What are some advantages of using a column-family store over a relational database?

  • Better support for complex transactions
  • Improved scalability for read-heavy workloads
  • Limited horizontal scalability
  • Strict adherence to a fixed schema
Using a column-family store over a relational database provides advantages like improved scalability for read-heavy workloads. Column-family stores are designed to efficiently handle large amounts of data with high read-throughput, making them suitable for applications with demanding query patterns and analytical workloads.

In a Generalization and Specialization hierarchy, a _______ represents a more general entity.

  • Attribute
  • Relationship
  • Subtype
  • Supertype
In a Generalization and Specialization hierarchy, a "Supertype" represents a more general entity. It serves as the overarching category from which more specific entities, called subtypes, are derived.

_______ is the process of summarizing data to provide insights into trends or patterns.

  • Aggregation
  • Data Modeling
  • Indexing
  • Normalization
Aggregation is the process of summarizing data to provide insights into trends or patterns. It involves applying functions like SUM, AVG, MIN, and MAX to data sets, helping analysts and decision-makers draw meaningful conclusions from large datasets. Aggregation is a fundamental concept in data analysis and reporting.

Which phase of database design typically involves conceptual schema design?

  • Design phase
  • Implementation phase
  • Maintenance phase
  • Testing phase
Conceptual schema design is typically part of the design phase in the database development life cycle.
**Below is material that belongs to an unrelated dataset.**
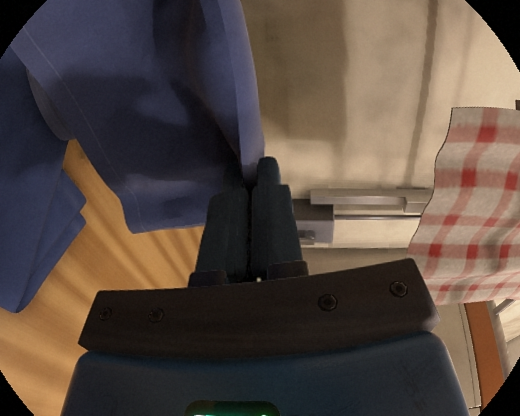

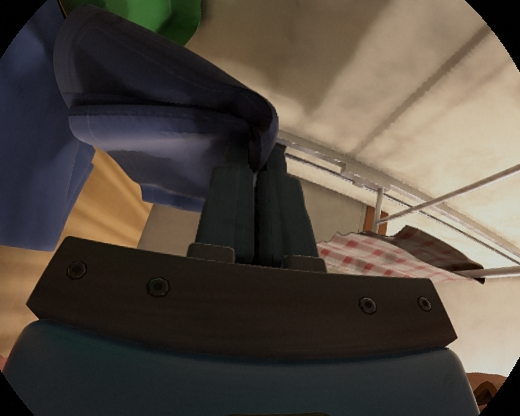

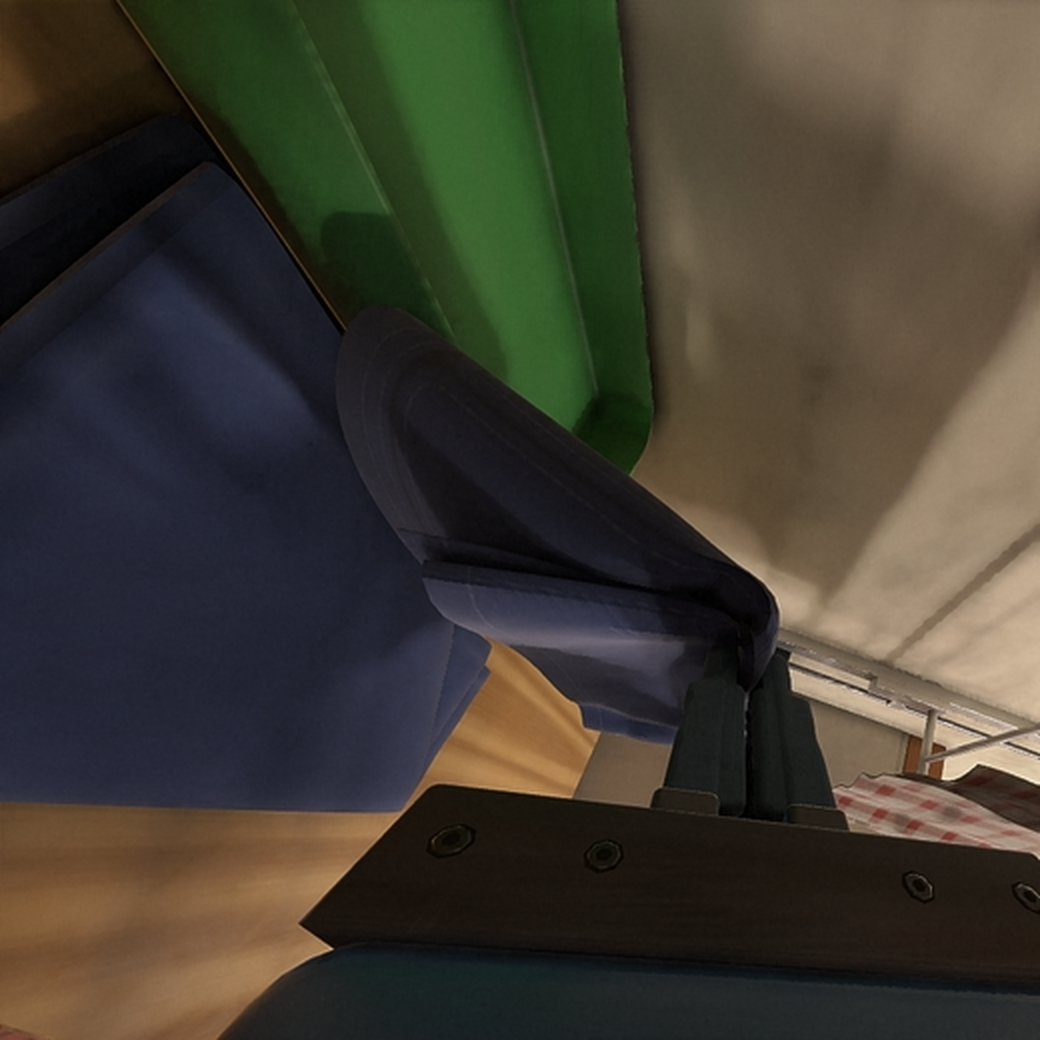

This phase focuses on creating a high-level data model that captures the essential entities and relationships in the system.

What is the main purpose of a fact table in Dimensional Modeling?

  • Store descriptive attributes
  • Store hierarchies
  • Store quantitative data
  • Store transactional data
The main purpose of a fact table in Dimensional Modeling is to store quantitative data, typically numerical values that represent business facts. These facts are often measures such as sales, revenue, or quantities. Fact tables are linked to dimension tables, providing context and additional details for the stored facts, facilitating meaningful analysis.

How does UML differ from SQL in terms of its application in data modeling?

  • UML focuses on object-oriented modeling, while SQL focuses on relational database management
  • UML is a visual modeling language, while SQL is a database query language
  • UML is used for creating databases, while SQL is used for modeling software systems
  • UML is used for data visualization, while SQL is used for data manipulation
UML and SQL serve different purposes in data modeling. UML is a visual modeling language primarily used for modeling software systems, focusing on object-oriented concepts such as classes, objects, and relationships. SQL, on the other hand, is a database query language used for managing and manipulating relational databases. While UML can represent the structure and behavior of a system, SQL is used for defining and querying the data stored in databases.

In graph databases, edges often have _______ to denote the type or nature of the relationship.

  • Constraints
  • Indexes
  • Labels
  • Properties
In graph databases, edges often have labels to denote the type or nature of the relationship. Labels provide a way to categorize relationships, making it easier to understand the semantics of connections between nodes. This enhances the readability and querying capabilities of graph databases.

The process of aggregating data from various sources into a fact table is known as _______.

  • Aggregation
  • Denormalization
  • Indexing
  • Normalization
The process of aggregating data from various sources into a fact table is known as Aggregation. This involves summarizing and combining data to provide a more comprehensive view for analysis. Aggregation is a key step in data warehousing, enabling efficient reporting and analysis of large datasets.

In data warehousing, _______ involves aggregating data at a higher level of granularity.

  • Data Integration
  • Denormalization
  • Dimensional Modeling
  • Normalization
In data warehousing, Dimensional Modeling involves aggregating data at a higher level of granularity. It focuses on organizing data in a way that supports efficient querying and reporting, often using fact and dimension tables to represent business processes.

What are some common techniques used to achieve eventual consistency in NoSQL databases?

  • Primary key constraints
  • Strict synchronization
  • Two-phase commit
  • Vector clocks
Techniques like vector clocks are commonly used to achieve eventual consistency in NoSQL databases. Vector clocks help in tracking and ordering updates across distributed nodes, enabling eventual convergence of data while allowing for some level of asynchrony.